Tullio’s phenomenon or positive Hennerbert sign has been classical in considering the differentials of superior canal dehiscence syndrome and perilympathic fistulas [4]. The latter proves to be another daunting entity as the causes can include Meniere’s, recurrent ear infections, cholesteatoma, syphilis, surgeries especially stapes surgery for otosclerosis or even head trauma. Perilymphatic fistula is described as a communication between the inner perilymphatic space and middle ear or mastoid whereby the alteration of perilymph fluid in the inner ear occurs following triggering factors such as sudden movements and loud sounds. This condition may induce acute vestibular symptoms such as vertigo, episodic hearing loss and tinnitus [5].
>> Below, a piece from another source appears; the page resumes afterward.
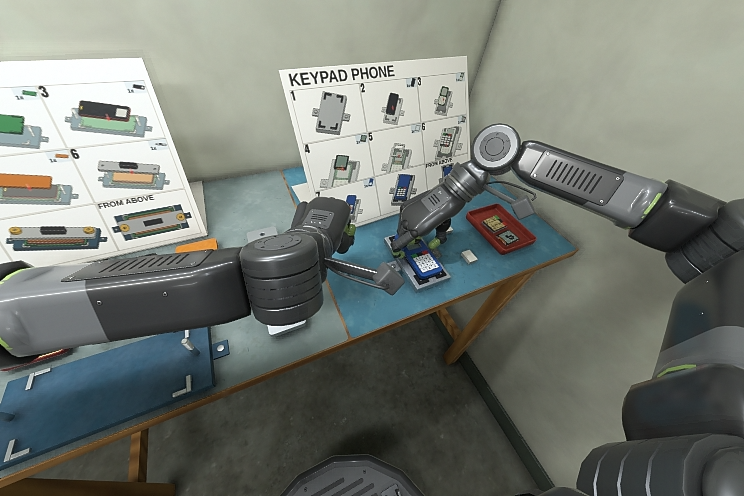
Superior semicircular canal dehiscence as mentioned proves less difficult to diagnose as it is relatively more common and easily detectable in high resolution CT of the temporal bone. Besides this, the abundance of available literature on this pathology makes it a well-recognized differential to exclude [6].

The presentation from this case study shows a dearth of important symptoms such as hearing loss, vertigo and significant tinnitus. Absence of antecedent history towards perilymphatic fistulas such as trauma, diving history, or high-risk behaviours suggesting syphilis is also crucial in narrowing down the differential diagnosis. Her initial description certainly weighs towards positional vertigo, most likely benign positional vertigo which holds true as the sudden onset accompanied by nausea and vomiting and later achieving full resolution. Nonetheless, the later presenting symptoms of unsteadiness, dizziness and headaches warrants a new perspective.

This patient has also been having headaches alongside the disequilibrium albeit not always. Migraine related vertigo or vestibular migraine has been extensively studied due to its elusive symptoms and the closely presenting symptoms of Meniere’s disease. Neuhause et al. has established a few parameters to differentiate these two entities which mainly takes into the consideration of the duration of symptoms, associated headaches, migrainous symptoms such as photophobia, aura and the exclusion of other causes by appropriate investigations [7].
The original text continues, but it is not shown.